John Calvin Commentary


John Calvin Commentary
"Beloved, let us love one another: for love is of God; and every one that loveth is begotten of God, and knoweth God." — 1 John 4:7 (ASV)
Beloved. He returns to that exhortation which he enforces almost throughout the Epistle. We have, indeed, said that it is filled with the doctrine of faith and exhortation to love. He so dwells on these two points that he continually passes from one to the other.
When he commands mutual love, he does not mean that we fulfill this duty when we love our friends because they love us. Instead, as he addresses the faithful in common, he could not have spoken otherwise than that they should exercise mutual love. He confirms this statement with a reason often mentioned before: namely, because no one can prove himself to be a son of God unless he loves his neighbors, and because the true knowledge of God necessarily produces love in us.

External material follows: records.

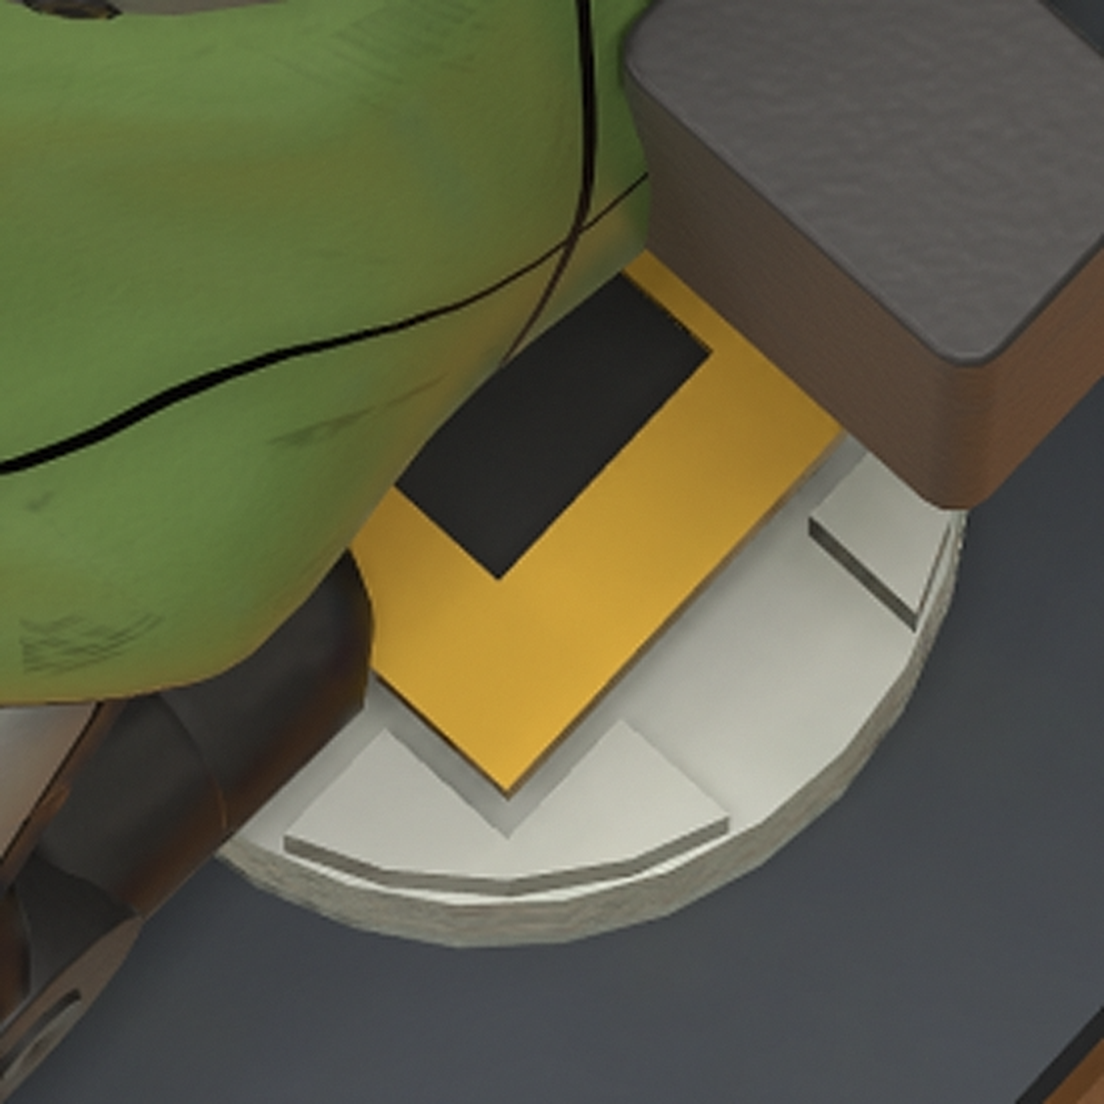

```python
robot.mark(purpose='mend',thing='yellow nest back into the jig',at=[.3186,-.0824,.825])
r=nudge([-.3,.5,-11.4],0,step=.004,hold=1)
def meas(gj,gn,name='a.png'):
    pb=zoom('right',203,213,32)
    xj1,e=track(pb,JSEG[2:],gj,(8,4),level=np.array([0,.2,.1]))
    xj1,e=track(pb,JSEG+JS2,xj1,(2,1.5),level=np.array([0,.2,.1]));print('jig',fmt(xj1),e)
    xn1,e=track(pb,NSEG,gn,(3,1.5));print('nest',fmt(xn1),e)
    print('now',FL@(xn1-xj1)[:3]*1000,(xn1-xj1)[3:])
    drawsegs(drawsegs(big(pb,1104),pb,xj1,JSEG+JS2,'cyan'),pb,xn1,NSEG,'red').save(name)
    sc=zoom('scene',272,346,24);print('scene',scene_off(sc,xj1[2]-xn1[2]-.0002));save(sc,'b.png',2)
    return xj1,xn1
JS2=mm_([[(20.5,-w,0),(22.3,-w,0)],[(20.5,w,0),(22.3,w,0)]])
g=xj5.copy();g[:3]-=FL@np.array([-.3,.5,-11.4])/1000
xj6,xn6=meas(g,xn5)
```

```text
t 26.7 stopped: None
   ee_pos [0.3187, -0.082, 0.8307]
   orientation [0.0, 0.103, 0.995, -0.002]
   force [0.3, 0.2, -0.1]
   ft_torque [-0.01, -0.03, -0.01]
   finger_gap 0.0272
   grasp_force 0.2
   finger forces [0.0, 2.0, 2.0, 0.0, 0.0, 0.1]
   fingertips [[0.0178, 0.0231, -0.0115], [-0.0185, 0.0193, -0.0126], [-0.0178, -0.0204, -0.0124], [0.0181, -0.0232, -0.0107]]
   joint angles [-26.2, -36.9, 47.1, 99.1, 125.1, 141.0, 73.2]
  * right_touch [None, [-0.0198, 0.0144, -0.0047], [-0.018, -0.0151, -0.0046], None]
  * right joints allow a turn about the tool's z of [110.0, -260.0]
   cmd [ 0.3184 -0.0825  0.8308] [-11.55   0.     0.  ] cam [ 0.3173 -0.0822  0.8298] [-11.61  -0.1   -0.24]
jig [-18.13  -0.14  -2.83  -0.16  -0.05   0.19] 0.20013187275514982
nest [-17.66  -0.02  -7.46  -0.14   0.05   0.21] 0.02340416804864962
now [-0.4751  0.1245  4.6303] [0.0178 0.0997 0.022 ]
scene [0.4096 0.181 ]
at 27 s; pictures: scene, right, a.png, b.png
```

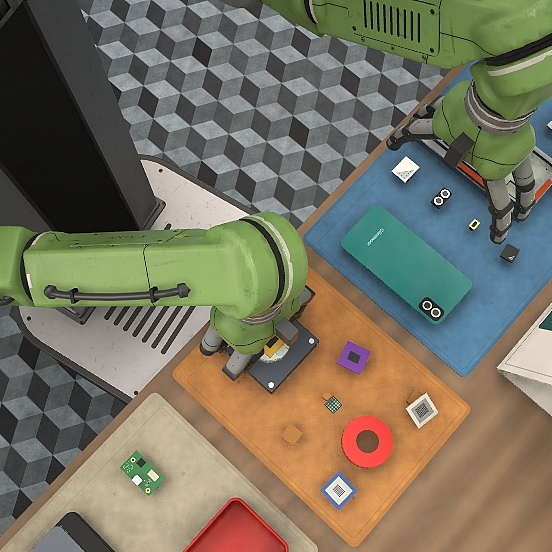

According to his usual manner, he also contrasts this with the opposing statement: that there is no knowledge of God where there is no love. And he takes for granted the general principle or truth that God is love, that is, that his nature is to love humanity.
I know that many argue more subtly, and that the ancients especially distorted this passage to prove the divinity of the Spirit.
But the Apostle's meaning is simply this: since God is the fountain of love, this effect flows from him and spreads wherever the knowledge of him is found. This is similar to how he, at the beginning, called him light, because there is nothing dark in him; on the contrary, he illuminates all things by his own brightness.
Here, then, the Apostle does not speak of the essence of God, but only shows what he is found to be by us.
But two things in the Apostle’s words should be noted: that the true knowledge of God is what regenerates and renews us, so that we become new creatures; and that, consequently, it must conform us to the image of God. Away, then, with that foolish interpretation regarding unformed faith! For when anyone separates faith from love, it is as if he attempted to take away heat from the sun.